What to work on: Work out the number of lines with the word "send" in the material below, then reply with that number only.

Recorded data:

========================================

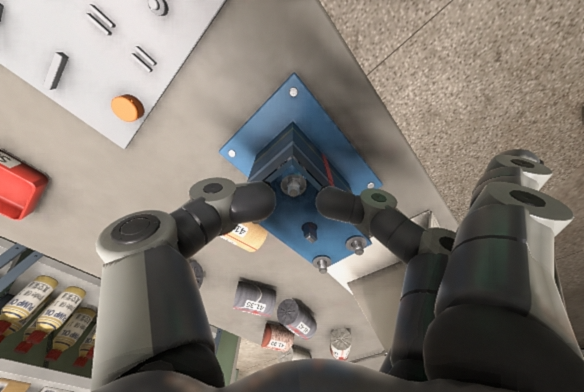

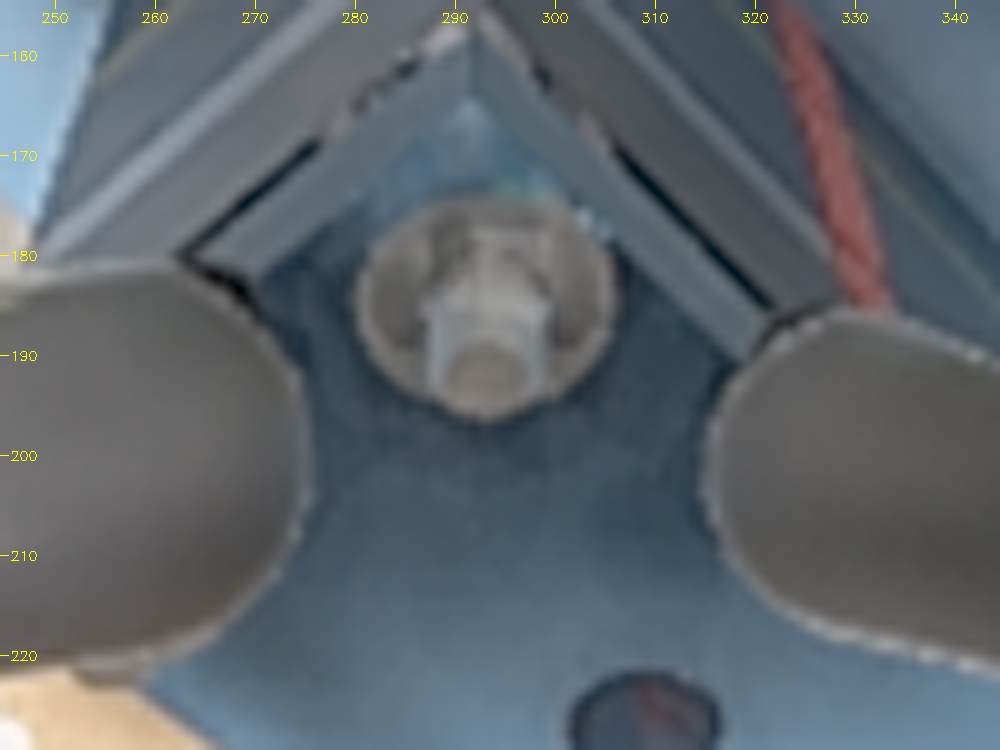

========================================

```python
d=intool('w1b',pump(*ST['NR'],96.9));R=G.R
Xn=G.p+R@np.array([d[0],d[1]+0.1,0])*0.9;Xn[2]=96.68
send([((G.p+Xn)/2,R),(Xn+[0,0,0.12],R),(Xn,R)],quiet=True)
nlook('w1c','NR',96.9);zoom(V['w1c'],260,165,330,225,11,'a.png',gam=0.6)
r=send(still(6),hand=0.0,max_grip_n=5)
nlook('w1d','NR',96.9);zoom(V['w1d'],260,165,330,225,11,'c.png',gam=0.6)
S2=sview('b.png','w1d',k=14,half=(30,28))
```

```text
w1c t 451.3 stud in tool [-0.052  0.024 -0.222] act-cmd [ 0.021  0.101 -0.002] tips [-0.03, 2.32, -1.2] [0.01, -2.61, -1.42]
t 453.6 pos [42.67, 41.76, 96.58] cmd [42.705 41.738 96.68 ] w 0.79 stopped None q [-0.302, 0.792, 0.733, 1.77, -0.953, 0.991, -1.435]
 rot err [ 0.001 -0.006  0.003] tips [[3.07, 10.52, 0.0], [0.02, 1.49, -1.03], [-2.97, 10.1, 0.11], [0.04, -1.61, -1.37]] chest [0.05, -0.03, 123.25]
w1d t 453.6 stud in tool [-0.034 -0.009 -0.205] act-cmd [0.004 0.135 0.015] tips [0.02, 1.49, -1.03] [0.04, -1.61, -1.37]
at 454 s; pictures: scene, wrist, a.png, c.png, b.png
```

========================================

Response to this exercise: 2